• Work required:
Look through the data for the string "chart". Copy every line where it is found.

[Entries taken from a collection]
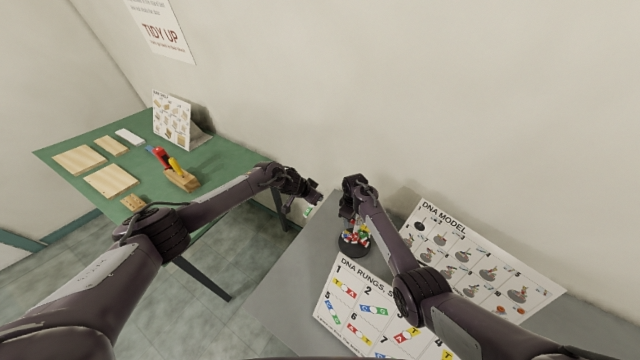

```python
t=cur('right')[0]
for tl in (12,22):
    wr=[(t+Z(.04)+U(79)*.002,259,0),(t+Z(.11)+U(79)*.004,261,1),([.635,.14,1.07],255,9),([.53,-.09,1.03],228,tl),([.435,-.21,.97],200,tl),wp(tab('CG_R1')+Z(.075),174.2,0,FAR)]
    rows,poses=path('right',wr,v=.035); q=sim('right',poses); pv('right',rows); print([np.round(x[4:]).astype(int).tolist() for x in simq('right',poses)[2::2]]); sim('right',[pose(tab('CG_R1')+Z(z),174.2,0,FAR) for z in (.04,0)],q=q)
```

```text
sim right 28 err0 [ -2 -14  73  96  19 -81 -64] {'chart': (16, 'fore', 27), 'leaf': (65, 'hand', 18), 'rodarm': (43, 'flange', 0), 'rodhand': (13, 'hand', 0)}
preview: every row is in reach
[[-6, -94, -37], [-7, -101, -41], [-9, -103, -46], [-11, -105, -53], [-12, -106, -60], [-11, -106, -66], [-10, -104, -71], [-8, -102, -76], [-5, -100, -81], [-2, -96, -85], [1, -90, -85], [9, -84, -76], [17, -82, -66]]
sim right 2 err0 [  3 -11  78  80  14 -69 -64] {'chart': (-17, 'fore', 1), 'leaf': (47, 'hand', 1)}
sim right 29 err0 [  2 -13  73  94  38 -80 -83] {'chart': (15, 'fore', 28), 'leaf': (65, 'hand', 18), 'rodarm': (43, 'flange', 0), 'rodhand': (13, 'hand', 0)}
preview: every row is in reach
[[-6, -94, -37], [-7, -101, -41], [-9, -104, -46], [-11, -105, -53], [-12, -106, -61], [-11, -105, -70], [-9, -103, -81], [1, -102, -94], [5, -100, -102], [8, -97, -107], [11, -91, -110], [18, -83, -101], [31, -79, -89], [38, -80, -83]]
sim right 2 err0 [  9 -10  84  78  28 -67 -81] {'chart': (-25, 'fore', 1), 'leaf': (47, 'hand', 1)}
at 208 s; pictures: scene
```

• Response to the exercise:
sim right 28 err0 [ -2 -14  73  96  19 -81 -64] {'chart': (16, 'fore', 27), 'leaf': (65, 'hand', 18), 'rodarm': (43, 'flange', 0), 'rodhand': (13, 'hand', 0)}
sim right 2 err0 [  3 -11  78  80  14 -69 -64] {'chart': (-17, 'fore', 1), 'leaf': (47, 'hand', 1)}
sim right 29 err0 [  2 -13  73  94  38 -80 -83] {'chart': (15, 'fore', 28), 'leaf': (65, 'hand', 18), 'rodarm': (43, 'flange', 0), 'rodhand': (13, 'hand', 0)}
sim right 2 err0 [  9 -10  84  78  28 -67 -81] {'chart': (-25, 'fore', 1), 'leaf': (47, 'hand', 1)}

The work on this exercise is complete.